Der Übergang des Sehpigments Retinal von einer in die andere Form ist die Grundvoraussetzung des Sehens. Aber erst jetzt ist es gelungen, diesen ultraschnellen Vorgang auch direkt zu beobachten. Ein internationales Forscherteam hat mit Hilfe von Femtsosekunden-Lichtpulsen und theoretischen Modellen dabei erstmals die Existenz einer Zwischenform des Retinals nachgewiesen. Wie sie in „Nature“ berichten, könnte diese Erkenntnis nicht nur in der Medizin, sondern auch für technische Anwendungen bedeutsam sein.
Eines der wichtigsten Sinnesorgane ist das Auge. Dank dieses Leitsinns können sich Mensch und Tier sicher orientieren. Aber was passiert im Auge genau, bevor wir etwas sehen? „Das Schlüsselmolekül im Sehprozess der meisten Wirbeltiere, uns Menschen eingeschlossen, ist der Sehfarbstoff Retinal“, erklärt Oliver Weingart von der Universität Duisburg-Essen. „Wird er durch Licht angeregt, verändert er seine Struktur und aktiviert das ihn umgebende Protein.“ Diese Reaktion endet mit der Reizung des Sehnervs, und erst dann kann visuell etwas wahrgenommen werden.

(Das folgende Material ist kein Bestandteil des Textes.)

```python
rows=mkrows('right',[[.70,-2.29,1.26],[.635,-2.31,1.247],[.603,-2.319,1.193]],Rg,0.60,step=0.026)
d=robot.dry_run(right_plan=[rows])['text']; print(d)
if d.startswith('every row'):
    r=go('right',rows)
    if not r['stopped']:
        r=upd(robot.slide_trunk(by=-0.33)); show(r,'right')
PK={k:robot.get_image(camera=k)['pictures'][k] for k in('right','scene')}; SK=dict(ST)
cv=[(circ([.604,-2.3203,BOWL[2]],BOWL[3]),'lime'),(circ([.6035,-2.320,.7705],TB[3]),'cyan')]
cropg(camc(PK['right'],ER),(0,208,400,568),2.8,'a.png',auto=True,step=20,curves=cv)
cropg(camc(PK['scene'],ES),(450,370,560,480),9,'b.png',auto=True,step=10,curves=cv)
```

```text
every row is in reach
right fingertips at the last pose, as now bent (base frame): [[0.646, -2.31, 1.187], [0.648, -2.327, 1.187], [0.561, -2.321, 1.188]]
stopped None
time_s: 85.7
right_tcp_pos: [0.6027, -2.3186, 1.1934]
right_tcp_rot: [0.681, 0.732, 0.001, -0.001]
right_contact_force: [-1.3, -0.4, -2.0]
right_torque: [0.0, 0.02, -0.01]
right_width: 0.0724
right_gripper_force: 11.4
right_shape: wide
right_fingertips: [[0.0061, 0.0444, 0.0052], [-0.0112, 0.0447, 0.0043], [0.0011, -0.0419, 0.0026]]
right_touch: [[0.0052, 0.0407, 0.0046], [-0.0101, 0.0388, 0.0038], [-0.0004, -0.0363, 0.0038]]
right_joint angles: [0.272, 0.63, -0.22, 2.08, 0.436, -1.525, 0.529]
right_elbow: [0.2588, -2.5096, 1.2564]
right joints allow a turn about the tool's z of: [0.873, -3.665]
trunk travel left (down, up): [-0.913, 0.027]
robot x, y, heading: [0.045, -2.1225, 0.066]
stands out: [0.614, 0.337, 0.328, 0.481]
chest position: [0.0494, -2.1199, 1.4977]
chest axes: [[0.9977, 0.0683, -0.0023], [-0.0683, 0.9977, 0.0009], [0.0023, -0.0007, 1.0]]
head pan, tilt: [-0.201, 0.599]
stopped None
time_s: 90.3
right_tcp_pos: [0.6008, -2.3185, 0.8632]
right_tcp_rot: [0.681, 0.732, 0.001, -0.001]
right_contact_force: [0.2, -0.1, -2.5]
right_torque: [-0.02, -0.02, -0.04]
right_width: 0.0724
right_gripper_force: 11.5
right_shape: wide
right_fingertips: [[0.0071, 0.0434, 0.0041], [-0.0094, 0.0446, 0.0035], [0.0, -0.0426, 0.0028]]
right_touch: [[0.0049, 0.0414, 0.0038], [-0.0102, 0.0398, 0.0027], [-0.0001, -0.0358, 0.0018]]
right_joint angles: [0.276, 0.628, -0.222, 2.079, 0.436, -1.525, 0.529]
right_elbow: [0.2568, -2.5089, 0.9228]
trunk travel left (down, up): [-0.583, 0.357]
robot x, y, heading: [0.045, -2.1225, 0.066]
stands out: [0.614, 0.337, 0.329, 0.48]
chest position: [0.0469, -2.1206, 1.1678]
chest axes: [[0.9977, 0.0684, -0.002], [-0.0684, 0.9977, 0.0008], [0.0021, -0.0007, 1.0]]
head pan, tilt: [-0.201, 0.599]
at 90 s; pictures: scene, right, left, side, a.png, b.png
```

Reaktion ist 200 Femtosekunden schnell
Doch die Strukturänderung des Retinals erfolgt äußerst schnell, sie dauert nur rund zweihundert Femtosekunden – 200 Billiardstel Sekunden. Theoretische Berechnungen gehen davon aus, dass während dieser photochemischen Reaktion ein energetisch balancierter Übergangszustand eintritt, der auch als „konische Kreuzung“ bezeichnet wird. Bisher allerdings konnte diese Übergangsform nie direkt beobachtet werden, weil die Reaktion zu schnell abläuft. Einem internationalen Forscherteam unter Leitung von Dario Polli von der Technischen Universität Mailand ist dies jedoch jetzt erstmals geglückt.
Ultrakurze Lichtpulse schießen „Schnappschüsse“
Die Forscher nutzten dafür Lichtpulse von weniger als 20 Femtosekunden Dauer in einem breiten Frequenzspektrum vom sichtbaren Licht bis zum Nahinfrarot um „Schnappschüsse“ der Umwandlung des Sehpigmentmoleküls zu gewinnen. Parallel dazu wurde die Fotoreaktion des Sehproteins an der Universität Duisburg-Essen und der Universität Bologna mit aufwändigen rechnerischen Verfahren simuliert.
Beleg für „konische Kreuzung“
Beide Verfahren, das Experiment und die theoretische Berechnung lieferten nahezu identische Ergebnisse. Dadurch können die Bewegungen des Moleküls während der Reaktion nun sehr genau nachvollzogen werden. „Mit Experiment und Theorie haben wir einen weitaus detaillierteren Einblick in den Mechanismus der Initialreaktion des Sehvorgangs bekommen, als es bislang möglich war“, erklärt Weingart. Die Forscher sehen in ihren Daten einen eindeutigen Beleg für die Existenz der konischen Kreuzung.
Die Erkenntnis, wie das Sehprotein funktioniert, dürfte nicht nur der medizinischen Forschung nutzen. Sie könnte ebenso helfen, künstliche molekulare Fotoschalter zu entwickeln, die zum Beispiel als schnelle optische Datenspeicher die Computertechnik weiter revolutionieren könnten.